Porque, aunque en Occidente nos parezca sorprendente, Erdogan es extremadamente popular en Turquía. Se ve que los turcos valoran más los grandes avances materiales que se han producido durante su Gobierno que asuntos a su juicio menores, como el silenciamiento sistemático de la oposición o la represión despiadada que desató contra periodistas, jueces, militares y profesores tras el intento de golpe de julio de 2016.
Es por ello asombroso que en las elecciones del domingo tantos turcos aún se resistan y sigan votando a los tres principales partidos de la oposición: el socialdemócrata CHP, el liberal IYI y el pro kurdo HDP. En total un 48% del censo votó en contra de Erdogan a pesar de que los medios de comunicación se abonan mayoritariamente a las tesis oficialistas, y de que el Gobierno ha echado el resto en los últimos meses disparando el gasto público para evitar que una crisis económica agazapada tras el horizonte hiciese acto de presencia en el peor momento.
La democracia en Turquía no ha muerto del todo. La victoria de Erdogan es contundente, le ahorrará la segunda vuelta en las presidenciales y ha conseguido mayoría absoluta en la Asamblea Nacional. Pero no es una victoria total. Algo así o incluso peor se temían los estrategas del Gobierno cuando adelantaron año y medio y por sorpresa las elecciones, que debían celebrarse en noviembre de 2019 con la ley electoral nacida de la última reforma constitucional.
A pesar de todo, a pesar de que los medios de comunicación se han abonado a las tesis oficialistas, un 48% del censo votó en contra de Erdogan
Erdogan se la saltó alegremente reinterpretándola para pillar a socialdemócratas y liberales con la guardia baja y con el líder del partido kurdo en la cárcel acusado de apoyar a los terroristas del PKK. Necesitaba las elecciones cuanto antes para disponer de los nuevos poderes que ahora, tras la reforma constitucional, corresponden al presidente.

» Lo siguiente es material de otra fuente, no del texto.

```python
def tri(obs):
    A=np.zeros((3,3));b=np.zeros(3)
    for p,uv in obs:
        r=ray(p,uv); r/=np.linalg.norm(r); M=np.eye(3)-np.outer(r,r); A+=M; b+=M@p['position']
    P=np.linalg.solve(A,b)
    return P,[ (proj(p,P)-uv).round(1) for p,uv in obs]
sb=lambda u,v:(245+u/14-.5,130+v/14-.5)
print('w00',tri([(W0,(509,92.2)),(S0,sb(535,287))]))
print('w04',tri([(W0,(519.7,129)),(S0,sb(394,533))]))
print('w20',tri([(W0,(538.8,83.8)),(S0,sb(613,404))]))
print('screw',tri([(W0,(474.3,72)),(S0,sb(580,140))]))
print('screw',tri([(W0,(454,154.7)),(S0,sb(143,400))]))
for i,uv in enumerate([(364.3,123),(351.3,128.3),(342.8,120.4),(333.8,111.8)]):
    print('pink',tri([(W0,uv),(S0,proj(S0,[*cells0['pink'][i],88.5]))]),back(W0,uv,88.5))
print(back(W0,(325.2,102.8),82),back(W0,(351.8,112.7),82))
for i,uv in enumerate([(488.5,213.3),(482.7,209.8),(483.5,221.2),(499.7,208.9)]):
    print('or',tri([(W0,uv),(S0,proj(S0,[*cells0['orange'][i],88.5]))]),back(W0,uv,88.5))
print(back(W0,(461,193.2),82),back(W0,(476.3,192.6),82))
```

Algunos entran dentro de lo previsible en una república presidencialista, como designar a los ministros. Otros no tanto, como nombrar a los jueces sin pasar por el parlamento.
Reinará, y lo hará con poderes semiabsolutos, pero sobre una Turquía dividida en tres partes irreconciliables. Una entregada al erdoganismo, otra pro europea y otra kurda que se ha declarado en rebeldía. Las tres se corresponden con áreas geográficas bien delimitadas. Erdoganlandia está formada por Anatolia y la región del mar Negro. Las costas del Egeo y Tracia oriental son el feudo de socialdemócratas y liberales. El Kurdistán, localizado en el cuadrante sureste junto a las fronteras con Siria, Irán e Irak, ha roto definitivamente con el resto del país y ya habla directamente de independencia.
A Erdogan no le preocupan tanto los europeístas como los kurdos, que a sus tradicionales demandas de autonomía añaden un recrudecimiento de su actividad terrorista, aprovechando el maremagno provocado por la guerra de Siria. No es un asunto menor este. La población kurda constituye un 25% del total del país, 20 millones de personas con derecho a sufragio. De ahí que los esfuerzos de Ankara han ido encaminados a diluir y dividir este voto reorganizando las circunscripciones del Kurdistán para reducir el número de colegios electorales. Junto a eso, varios centenares de candidatos kurdos han sido arrestados e interrogados y el líder del partido y diputado en la Asamblea Selahattin Demirtas está en prisión desde hace más de un año.
Pero de nada ha servido. El HDP ha ganado votos y escaños y es hoy más fuerte que antes de las elecciones. La estrategia de la tensión simplemente no funciona, al menos en el Kurdistán. Erdogan debería descontarlo porque a partir de ahora todo será desgaste.